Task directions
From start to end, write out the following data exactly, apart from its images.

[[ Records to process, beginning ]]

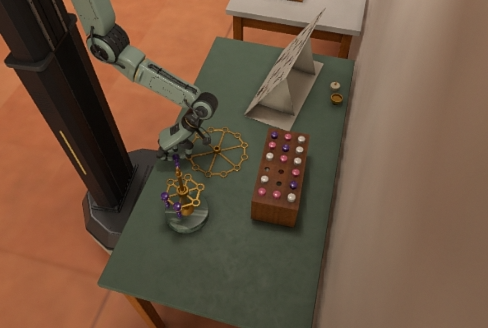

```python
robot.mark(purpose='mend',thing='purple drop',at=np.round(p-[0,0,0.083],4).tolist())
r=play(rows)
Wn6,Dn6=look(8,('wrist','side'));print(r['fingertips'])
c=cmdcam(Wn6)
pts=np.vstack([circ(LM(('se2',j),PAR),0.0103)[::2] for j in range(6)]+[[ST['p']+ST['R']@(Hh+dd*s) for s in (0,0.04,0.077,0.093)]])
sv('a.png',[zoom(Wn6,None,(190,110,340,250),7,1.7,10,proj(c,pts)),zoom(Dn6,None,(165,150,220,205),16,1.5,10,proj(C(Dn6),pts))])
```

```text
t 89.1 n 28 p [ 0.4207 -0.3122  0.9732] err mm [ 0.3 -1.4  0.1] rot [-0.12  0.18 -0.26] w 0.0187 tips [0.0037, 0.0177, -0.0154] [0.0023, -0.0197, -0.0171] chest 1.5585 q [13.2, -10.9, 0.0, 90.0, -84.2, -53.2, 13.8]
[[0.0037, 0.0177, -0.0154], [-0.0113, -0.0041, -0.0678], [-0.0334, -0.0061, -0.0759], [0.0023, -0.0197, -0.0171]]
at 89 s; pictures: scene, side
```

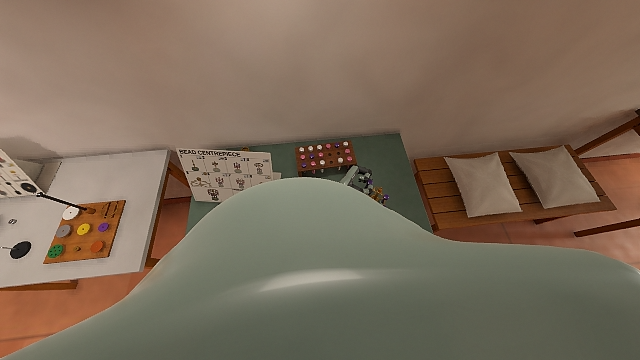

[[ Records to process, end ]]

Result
```python
robot.mark(purpose='mend',thing='purple drop',at=np.round(p-[0,0,0.083],4).tolist())
r=play(rows)
Wn6,Dn6=look(8,('wrist','side'));print(r['fingertips'])
c=cmdcam(Wn6)
pts=np.vstack([circ(LM(('se2',j),PAR),0.0103)[::2] for j in range(6)]+[[ST['p']+ST['R']@(Hh+dd*s) for s in (0,0.04,0.077,0.093)]])
sv('a.png',[zoom(Wn6,None,(190,110,340,250),7,1.7,10,proj(c,pts)),zoom(Dn6,None,(165,150,220,205),16,1.5,10,proj(C(Dn6),pts))])
```

```text
t 89.1 n 28 p [ 0.4207 -0.3122  0.9732] err mm [ 0.3 -1.4  0.1] rot [-0.12  0.18 -0.26] w 0.0187 tips [0.0037, 0.0177, -0.0154] [0.0023, -0.0197, -0.0171] chest 1.5585 q [13.2, -10.9, 0.0, 90.0, -84.2, -53.2, 13.8]
[[0.0037, 0.0177, -0.0154], [-0.0113, -0.0041, -0.0678], [-0.0334, -0.0061, -0.0759], [0.0023, -0.0197, -0.0171]]
at 89 s; pictures: scene, side
```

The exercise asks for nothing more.